• Théâtre  • « PIEUVRE (TRACES+ FANTÔMES) ». FRANCOISE BLOCH NOUS MET SON DEUIL A DISTANCE.TENDRESSE ET ELEGANCE. ***

« PIEUVRE (TRACES+ FANTÔMES) ». FRANCOISE BLOCH NOUS MET SON DEUIL A DISTANCE.TENDRESSE ET ELEGANCE. ***

THÊÂTRE OCEAN NORD JUSQU’AU 20 AVRIL 

Depuis une vingtaine d’années Françoise Bloch et sa compagnie Zoo Théâtre ont mis au point un théâtre documentaire où l’exploration du système néo-libéral se base sur des exemples vécus, traités avec la rigueur de l’analyse, la tendresse pour les victimes et l’humour qui évite le piège de la démonstration.

Et puis brusquement un drame intime la frappe en 2021 en plein confinement « covidien ». Son compagnon renonce à la vie et toute une profession s’identifie aux victimes, le disparu et sa compagne. 

Comment guérir de ce drame ? « Pieuvre (Traces + Fantômes)» y répond de plusieurs façons. D’abord en s’exposant à la première personne alors que Françoise metteur en scène n’a, à ma connaissance, jamais été « actrice ». Premier pari réussi : un naturel convaincant dans l’artifice assumé du théâtre. 

Le deuxième pari, tout aussi réussi est de s’appliquer à elle-même son système documentaire. Il y a évidemment du « je » intime mais donnant la parole non à la victime d’un drame mais à la metteuse en scène débordée par sa logique d’accumulation de pièces documentaires d’où la métaphore de la « pieuvre » aux tentacules intelligents. C’est sa manière de rendre hommage à son compagnon sans jamais le nommer, à la recherche de ses « traces » et avec une seule photo de lui adolescent aux côtés de sa mère. 

Une phrase exposée tout au long de la partie « TRACES » donne la philosophie du tout :« Qui est le meurtrier de l’homme qui s’est tué » ? Réponse insoluble puisque les causes d’un suicide sont par définition insondables et multiples. Pas d’exploration du couple, une pente trop « savonneuse ». Surtout pas de récit dramatique classique pour faire monter la tension et donc la pression sur le public. Plutôt, via des photos commentées, la douce insinuation du quotidien, de l’espace intime au moment du drame puis l’évocation de l’enfance et des parents immigrés italiens qui font partie de l’histoire de Belgique Au passage la médiocrité des institutions envers les artistes mais aussi de brèves touches lyriques où rôde Baudelaire.

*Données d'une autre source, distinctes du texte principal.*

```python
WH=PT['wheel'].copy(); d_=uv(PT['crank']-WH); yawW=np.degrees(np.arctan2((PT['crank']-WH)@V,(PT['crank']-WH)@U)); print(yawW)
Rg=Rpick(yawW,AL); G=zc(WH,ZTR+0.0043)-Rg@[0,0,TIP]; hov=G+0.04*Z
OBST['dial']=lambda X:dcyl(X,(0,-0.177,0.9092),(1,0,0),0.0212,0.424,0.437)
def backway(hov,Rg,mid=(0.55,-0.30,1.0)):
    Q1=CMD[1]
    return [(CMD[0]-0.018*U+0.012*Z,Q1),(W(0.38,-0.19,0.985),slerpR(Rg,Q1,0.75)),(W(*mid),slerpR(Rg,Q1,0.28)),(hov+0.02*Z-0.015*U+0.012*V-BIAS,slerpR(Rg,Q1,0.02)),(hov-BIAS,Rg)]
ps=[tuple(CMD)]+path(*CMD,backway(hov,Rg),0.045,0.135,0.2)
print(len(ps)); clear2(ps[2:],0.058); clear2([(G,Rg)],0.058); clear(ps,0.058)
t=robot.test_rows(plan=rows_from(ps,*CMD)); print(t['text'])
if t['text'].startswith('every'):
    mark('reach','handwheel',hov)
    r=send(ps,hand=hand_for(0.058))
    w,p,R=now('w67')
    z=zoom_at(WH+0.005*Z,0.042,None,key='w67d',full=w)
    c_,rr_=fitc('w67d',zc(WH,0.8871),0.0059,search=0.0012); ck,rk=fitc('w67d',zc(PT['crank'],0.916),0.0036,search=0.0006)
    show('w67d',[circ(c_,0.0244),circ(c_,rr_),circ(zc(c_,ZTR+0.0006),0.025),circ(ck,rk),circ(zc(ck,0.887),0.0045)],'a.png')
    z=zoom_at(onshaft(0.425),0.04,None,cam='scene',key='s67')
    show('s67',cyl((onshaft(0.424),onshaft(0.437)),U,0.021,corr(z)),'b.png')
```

On change de lieu et de perspectives avec FANTÔMES où le « document » d’appui est le théâtre, « Hamlet » bien sûr mais surtout un film de Jozef Manciewicz « The Ghost and Mrs Muir » où le « revenant » dicte son texte à sa victime « enchantée ». Une sorte d’humour …à la Bloch. Des images fixes de ce très beau film « noir et blanc » avec des sous-titres eux aussi distanciés, ralentis. Et une scène finale de quotidien transcendé par une énorme vague marine. Poésie discrète d’un amour insinué.

J’avais oublié qu’en dehors de son travail documentaire sur notre société Françoise m’avait ému il y a plus de vingt ans, en mettant en scène (modeste « œil extérieur ») un incroyable solo intime de Philippe Grand’Henry, réglant ses comptes avec sa mère …en l’incarnant : « Tout ça du vent », meilleur seul en scène 2002 des Prix de la critique. Expressionniste, pas (encore) distanciée, l’intimité. 

Dans « Pieuvre et Fantômes » le sujet intime, tragique, à la fois auto-incarné et mis à distance, insinue l’émotion, dans une forme simple et élégante. Françoise Bloch évite l’emphase et la dramatisation pour rendre hommage, en douceur, à son compagnon suicidé. En nous le donnant en partage.